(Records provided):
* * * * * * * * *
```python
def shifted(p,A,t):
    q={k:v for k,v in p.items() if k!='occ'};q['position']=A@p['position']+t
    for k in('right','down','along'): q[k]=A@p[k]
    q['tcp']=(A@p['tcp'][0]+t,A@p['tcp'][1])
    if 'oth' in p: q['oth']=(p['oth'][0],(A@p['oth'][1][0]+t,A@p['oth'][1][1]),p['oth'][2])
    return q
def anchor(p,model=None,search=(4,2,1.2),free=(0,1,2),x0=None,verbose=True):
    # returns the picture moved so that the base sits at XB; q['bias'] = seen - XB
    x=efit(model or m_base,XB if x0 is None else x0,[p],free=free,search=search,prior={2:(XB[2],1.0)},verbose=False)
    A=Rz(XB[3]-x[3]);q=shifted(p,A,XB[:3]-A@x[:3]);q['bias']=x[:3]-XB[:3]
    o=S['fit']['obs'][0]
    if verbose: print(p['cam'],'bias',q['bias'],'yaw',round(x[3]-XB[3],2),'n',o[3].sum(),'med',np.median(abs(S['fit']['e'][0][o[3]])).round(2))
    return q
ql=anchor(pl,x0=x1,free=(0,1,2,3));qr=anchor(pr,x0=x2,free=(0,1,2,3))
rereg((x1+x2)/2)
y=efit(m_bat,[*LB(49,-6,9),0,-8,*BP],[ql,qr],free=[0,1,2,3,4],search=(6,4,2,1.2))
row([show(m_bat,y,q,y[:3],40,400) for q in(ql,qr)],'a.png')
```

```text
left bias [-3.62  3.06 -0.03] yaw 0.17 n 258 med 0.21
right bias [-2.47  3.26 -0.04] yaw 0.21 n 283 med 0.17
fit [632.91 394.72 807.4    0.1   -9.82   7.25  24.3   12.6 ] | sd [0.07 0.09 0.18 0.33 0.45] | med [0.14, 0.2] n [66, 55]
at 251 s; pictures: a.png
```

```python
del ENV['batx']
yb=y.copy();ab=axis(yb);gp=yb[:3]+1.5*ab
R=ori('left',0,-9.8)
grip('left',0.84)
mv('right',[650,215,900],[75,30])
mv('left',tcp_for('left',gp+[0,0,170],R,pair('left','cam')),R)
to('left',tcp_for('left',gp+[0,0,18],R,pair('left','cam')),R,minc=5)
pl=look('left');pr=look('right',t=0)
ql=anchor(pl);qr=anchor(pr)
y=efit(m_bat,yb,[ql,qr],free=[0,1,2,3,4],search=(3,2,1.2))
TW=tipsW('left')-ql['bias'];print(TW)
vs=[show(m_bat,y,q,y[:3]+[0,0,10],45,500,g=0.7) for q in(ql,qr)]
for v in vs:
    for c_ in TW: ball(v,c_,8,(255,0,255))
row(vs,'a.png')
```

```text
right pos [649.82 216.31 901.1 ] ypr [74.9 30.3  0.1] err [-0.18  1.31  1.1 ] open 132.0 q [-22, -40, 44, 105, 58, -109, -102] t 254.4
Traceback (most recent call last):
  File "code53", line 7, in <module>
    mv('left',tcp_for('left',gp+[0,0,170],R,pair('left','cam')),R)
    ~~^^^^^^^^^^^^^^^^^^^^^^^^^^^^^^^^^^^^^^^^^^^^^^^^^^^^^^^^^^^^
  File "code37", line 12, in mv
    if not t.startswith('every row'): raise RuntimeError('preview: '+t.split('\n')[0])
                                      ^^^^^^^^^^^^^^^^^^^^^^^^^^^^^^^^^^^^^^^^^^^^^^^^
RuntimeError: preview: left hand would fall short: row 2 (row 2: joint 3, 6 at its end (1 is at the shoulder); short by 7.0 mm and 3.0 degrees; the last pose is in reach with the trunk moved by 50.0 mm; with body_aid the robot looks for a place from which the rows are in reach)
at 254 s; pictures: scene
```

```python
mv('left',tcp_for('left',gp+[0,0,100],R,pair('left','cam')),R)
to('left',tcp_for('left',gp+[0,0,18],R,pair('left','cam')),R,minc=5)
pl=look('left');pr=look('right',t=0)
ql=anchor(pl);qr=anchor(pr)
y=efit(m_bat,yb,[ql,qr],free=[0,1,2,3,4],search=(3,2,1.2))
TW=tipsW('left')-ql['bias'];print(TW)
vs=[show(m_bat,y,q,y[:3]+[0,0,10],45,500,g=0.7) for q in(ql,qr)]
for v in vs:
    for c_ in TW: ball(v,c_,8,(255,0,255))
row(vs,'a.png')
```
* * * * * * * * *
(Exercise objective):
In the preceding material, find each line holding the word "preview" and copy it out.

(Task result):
    if not t.startswith('every row'): raise RuntimeError('preview: '+t.split('\n')[0])
RuntimeError: preview: left hand would fall short: row 2 (row 2: joint 3, 6 at its end (1 is at the shoulder); short by 7.0 mm and 3.0 degrees; the last pose is in reach with the trunk moved by 50.0 mm; with body_aid the robot looks for a place from which the rows are in reach)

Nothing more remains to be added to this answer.